A Letter From Silchar, Assam: Down a town, on a boat with a body

Nine days after Silchar saw its worst flood, water lies stagnant, power supply is still out at some places, officials are struggling with rescue, and people have questions over if things will ever change.

Every resident of Silchar has a story of the “bejaan jol”, or the big flood, that hit the south Assam town on June 20.

“(The water was) Up to my waist,” says the taxi-driver, driving us from the airport to the town. “It came up to my neck,” says the manager at our hotel. The project officer at the Cachar district disaster management, our third stop, holds up his left arm and says: “This high, for seven days.”

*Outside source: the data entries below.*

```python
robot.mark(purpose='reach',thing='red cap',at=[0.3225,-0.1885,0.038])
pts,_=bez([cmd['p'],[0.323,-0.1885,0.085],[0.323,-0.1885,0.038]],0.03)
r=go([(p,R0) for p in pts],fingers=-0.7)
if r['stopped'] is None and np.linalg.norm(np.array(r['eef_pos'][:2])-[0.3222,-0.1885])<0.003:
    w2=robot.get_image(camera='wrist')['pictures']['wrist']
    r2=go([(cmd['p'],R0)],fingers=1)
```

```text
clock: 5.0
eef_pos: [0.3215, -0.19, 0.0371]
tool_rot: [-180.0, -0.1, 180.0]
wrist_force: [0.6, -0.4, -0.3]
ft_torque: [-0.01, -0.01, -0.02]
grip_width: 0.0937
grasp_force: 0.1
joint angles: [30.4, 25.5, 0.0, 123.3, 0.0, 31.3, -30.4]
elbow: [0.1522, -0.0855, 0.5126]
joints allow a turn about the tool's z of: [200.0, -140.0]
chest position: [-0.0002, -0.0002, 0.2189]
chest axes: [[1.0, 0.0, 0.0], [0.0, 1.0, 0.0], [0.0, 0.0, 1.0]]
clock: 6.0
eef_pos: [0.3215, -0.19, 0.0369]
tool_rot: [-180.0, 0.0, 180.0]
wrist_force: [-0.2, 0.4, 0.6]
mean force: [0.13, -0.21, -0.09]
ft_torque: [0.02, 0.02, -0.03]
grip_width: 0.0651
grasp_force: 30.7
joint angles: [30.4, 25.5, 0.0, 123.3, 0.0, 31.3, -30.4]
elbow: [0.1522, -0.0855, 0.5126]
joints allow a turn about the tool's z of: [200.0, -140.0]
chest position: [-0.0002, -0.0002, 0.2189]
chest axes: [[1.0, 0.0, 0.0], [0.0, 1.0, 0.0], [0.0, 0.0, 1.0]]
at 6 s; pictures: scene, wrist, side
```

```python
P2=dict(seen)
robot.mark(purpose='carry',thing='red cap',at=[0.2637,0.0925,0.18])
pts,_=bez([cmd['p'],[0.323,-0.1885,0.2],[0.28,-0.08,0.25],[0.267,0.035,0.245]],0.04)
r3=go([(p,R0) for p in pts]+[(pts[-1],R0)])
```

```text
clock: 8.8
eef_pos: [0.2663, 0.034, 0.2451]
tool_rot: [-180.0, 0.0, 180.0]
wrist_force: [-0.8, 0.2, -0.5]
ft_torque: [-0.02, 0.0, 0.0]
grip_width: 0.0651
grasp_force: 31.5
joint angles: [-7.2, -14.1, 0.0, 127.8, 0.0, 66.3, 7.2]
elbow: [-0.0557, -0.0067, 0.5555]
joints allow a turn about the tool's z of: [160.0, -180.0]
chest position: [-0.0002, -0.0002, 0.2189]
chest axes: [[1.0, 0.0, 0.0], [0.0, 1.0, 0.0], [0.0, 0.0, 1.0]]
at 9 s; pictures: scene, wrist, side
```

Nine days after the deluge hit, the main road that cuts through the heart of Silchar— the second-most populous town in Assam — is choked with traffic, its sidewalks teeming with pedestrians, and its restaurants open, as are shops that sell chunky earrings.

That an unprecedented flood, which most describe as “worst in their memory”, had submerged the road a few days back, is hard to imagine at first glance. But the signs are everywhere: in the big trucks with banners that read ‘on flood relief duty’, in the marks the water has left on boundary walls, in the shop fronts that have furniture stacked on top of each other, in the white-canopied medical camps. And in the conversations.

Officials admit that in the beginning, there was a complete sense of “helplessness”. “The scale of the disaster was too big. There were not enough boats, not enough manpower,” says a district disaster management official. “The water increased suddenly. People have not experienced that before, and neither have we.”

At Fatak Bazaar, the wholesale market that is the commercial nerve centre of three Barak Valley districts, a man recounts to bystanders his close shave with a “gang of thieves”, who tried to rob his home during the flood. At Maya Hotel, one of the town’s oldest restaurants, famous for its Sylheti-style fish curry, the cashier can’t help recalling, as he accepts payment from customers: “Ki bejaan jol!… What big waters!”

Residents say the water came “first slowly, then suddenly” on the afternoon of June 20, following a suspected breach at the Bethukandi embankment along the Barak river the previous day.

In a matter of hours, the river — which flows through Manipur, Nagaland, Mizoram and Assam before entering Bangladesh — came rushing into the town, and in some cases, reached up to the first floors of buildings.